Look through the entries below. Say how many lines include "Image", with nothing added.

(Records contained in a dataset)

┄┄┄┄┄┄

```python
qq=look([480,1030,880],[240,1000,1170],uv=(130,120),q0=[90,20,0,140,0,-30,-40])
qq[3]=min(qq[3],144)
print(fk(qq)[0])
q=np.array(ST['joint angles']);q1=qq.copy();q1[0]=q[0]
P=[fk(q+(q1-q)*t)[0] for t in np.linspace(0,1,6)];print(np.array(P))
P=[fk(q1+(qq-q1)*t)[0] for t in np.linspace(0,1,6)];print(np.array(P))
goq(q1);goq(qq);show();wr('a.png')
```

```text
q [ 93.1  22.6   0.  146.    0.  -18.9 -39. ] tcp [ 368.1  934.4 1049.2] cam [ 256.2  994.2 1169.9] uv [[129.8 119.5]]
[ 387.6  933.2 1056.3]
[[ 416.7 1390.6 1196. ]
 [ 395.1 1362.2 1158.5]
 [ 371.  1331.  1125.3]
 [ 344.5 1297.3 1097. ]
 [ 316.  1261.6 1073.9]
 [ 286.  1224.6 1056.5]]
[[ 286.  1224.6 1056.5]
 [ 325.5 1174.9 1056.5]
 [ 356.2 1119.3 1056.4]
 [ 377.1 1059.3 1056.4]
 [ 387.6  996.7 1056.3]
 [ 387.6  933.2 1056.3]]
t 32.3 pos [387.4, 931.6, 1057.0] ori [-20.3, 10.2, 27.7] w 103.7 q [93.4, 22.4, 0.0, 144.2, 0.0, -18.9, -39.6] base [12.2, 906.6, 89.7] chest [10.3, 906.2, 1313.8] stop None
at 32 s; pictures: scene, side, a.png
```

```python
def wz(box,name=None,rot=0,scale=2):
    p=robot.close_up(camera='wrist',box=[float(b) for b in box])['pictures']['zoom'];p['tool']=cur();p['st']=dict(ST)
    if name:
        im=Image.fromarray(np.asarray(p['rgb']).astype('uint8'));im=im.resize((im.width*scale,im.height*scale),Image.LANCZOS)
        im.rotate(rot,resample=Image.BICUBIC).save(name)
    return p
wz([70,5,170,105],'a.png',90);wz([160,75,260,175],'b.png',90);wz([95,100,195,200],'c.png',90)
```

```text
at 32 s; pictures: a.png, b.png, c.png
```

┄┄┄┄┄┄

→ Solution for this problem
2